滞在
 あかねにとって人生でかなり重要な部類に入るイベントでもある受験が終わり、あかねと頼久はずいぶんと穏やかな時間を過ごすことができるようになってきた。

 もちろん合格発表がまだなのですっかり安心というわけにはいかないけれど、それでも二人きりで会う時間を焦りもなく過ごすことができるというのは大きな変化だ。

 あかねは受験が終わってからというもの、時間を見つければ頼久の家に入り浸っているといってもいい。

 もちろん、両親にも行き先を告げてから出かけているけれど、両親が何か言うことはなかった。

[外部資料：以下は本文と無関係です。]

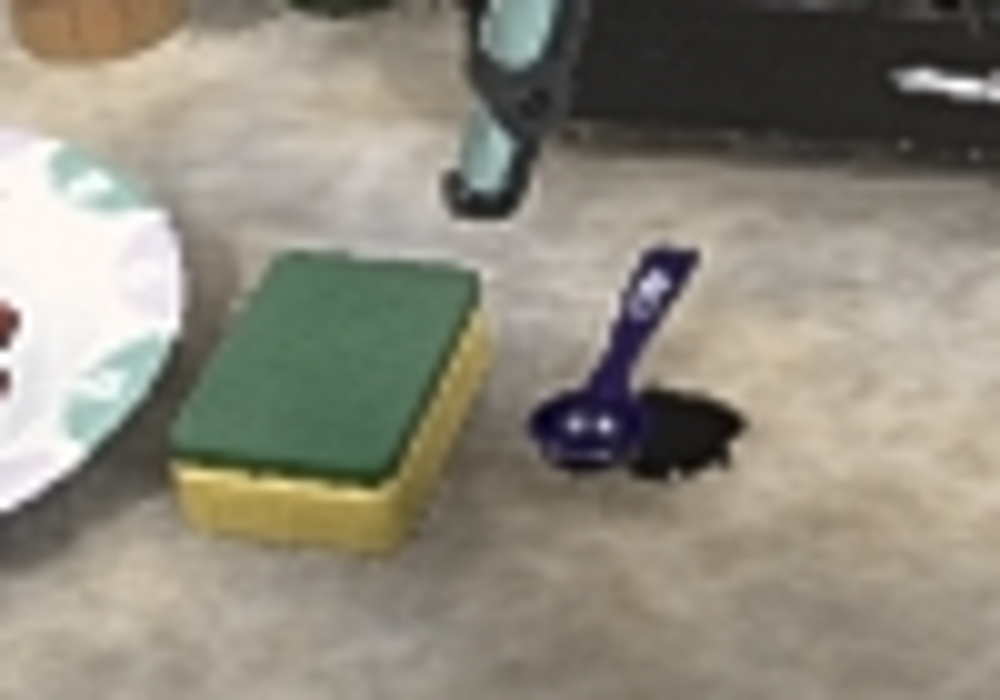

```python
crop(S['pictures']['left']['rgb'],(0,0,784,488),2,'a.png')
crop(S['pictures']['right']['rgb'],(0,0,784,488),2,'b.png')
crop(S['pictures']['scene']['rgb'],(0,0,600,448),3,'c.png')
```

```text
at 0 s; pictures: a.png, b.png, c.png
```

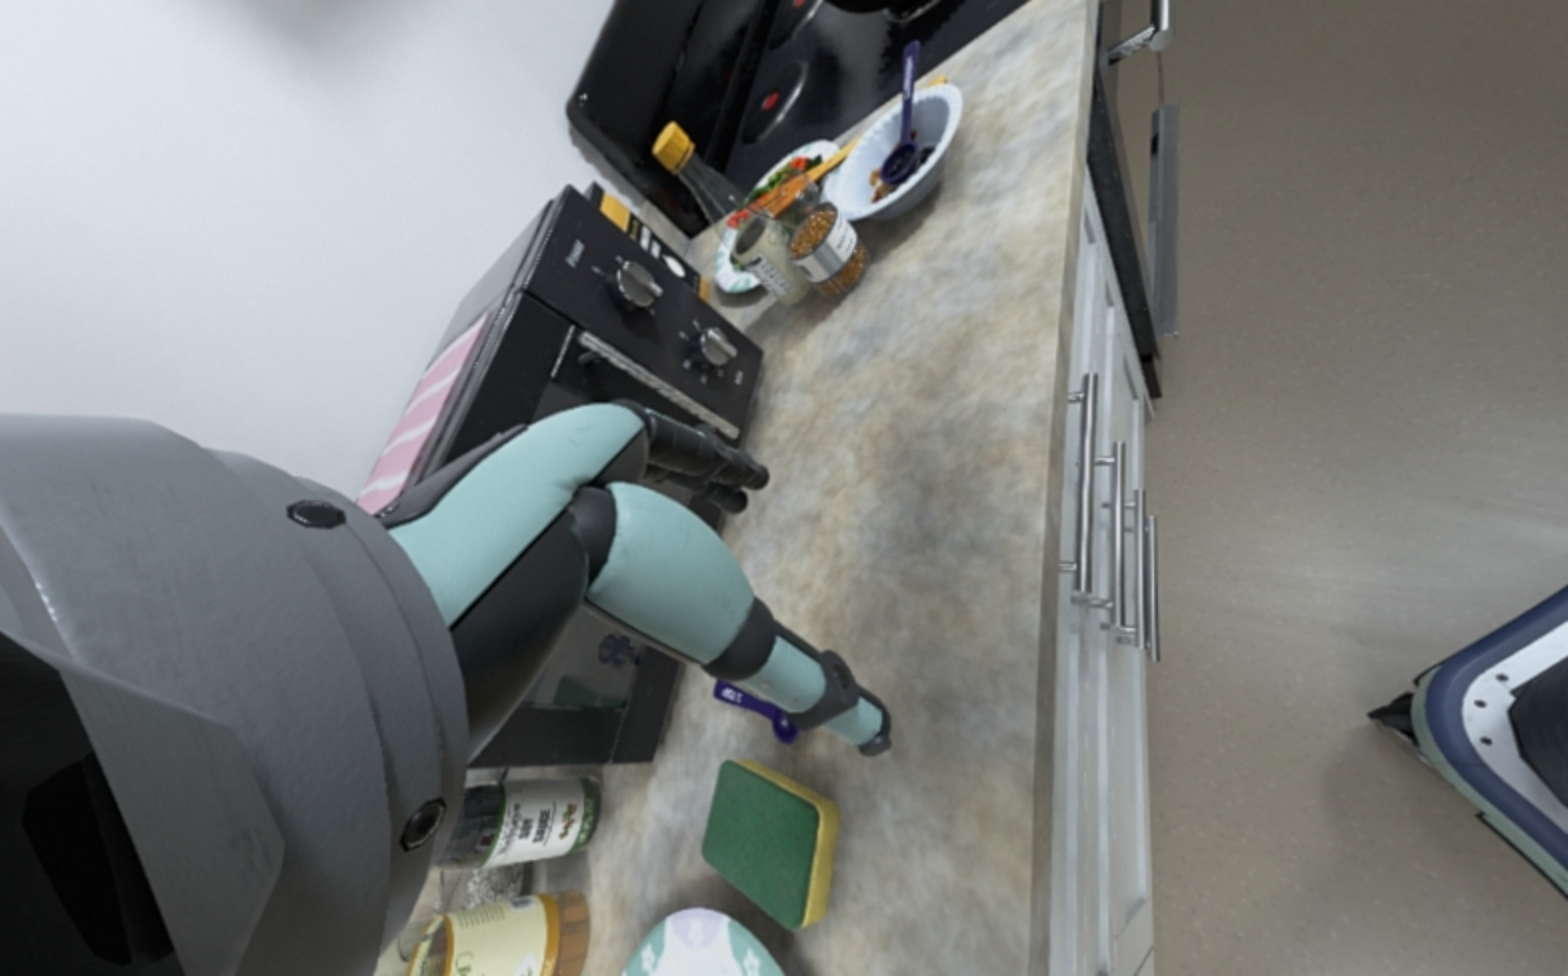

 三日ほど毎日出かけた時にはとうとうあきれた母にどうせなら泊まってきてもいいわよとまで言われて、あかねはようやく毎日通い詰めていたことに気付いたくらいだ。

 頼久の方はというと、こちらも仕事があるはずなのに、あかねが訪ねていくたびに満面の笑顔で迎えてくれた。

 特に何をするというわけでもなく、ただ頼久の側にいるだけのあかねを頼久もまた優しく見つめるだけだ。

 あかねはそんなふうに過ごせる時間がとても愛しくて大切で、この日も朝から頼久の家へとやってきた。

 三日前に一緒に晩御飯を食べたばかりだけれど、受験から解放された週末を頼久と一緒に過ごさないという選択があかねにあるはずがない。

 それは頼久も同じことで、あかねがやってくると絶妙のタイミングで玄関の扉を開け、あかねを中へといざなってくれた。

 いつものようにきちんと片付いたリビングに通されて、あかねはコートを脱ぐとすぐにキッチンに立つ。

 こうしてお茶をいれるのはあかねの仕事、その間に茶菓子を用意するのが頼久の仕事といつの間にか分担されていた。

「今日はちょっと外暖かいですよ。早く春になるといいですねぇ。」

「はい、神子殿のお好きな桜が咲くところが早く見たいものです。」

「ああ、でもその前に合格発表かぁ…。」

 あかねはお茶を手にソファに座り、「はぁ」と大きな溜め息をついた。

 頼久の側はそれは幸せで居心地はいい。

 けれど、合格発表がまだの現在はなんとなく落ち着かない状況でもある。

「大丈夫です。神子殿はできうる限りの努力をなさったのですから、結果が悪いはずがありません。」

 頼久は茶菓子をテーブルの上に置くと、あかねの向かい側に座って微笑を浮かべた。

 もちろん受験に合否があるのは知っているが、頼久はあかねが不合格になるとは露ほども思っていない。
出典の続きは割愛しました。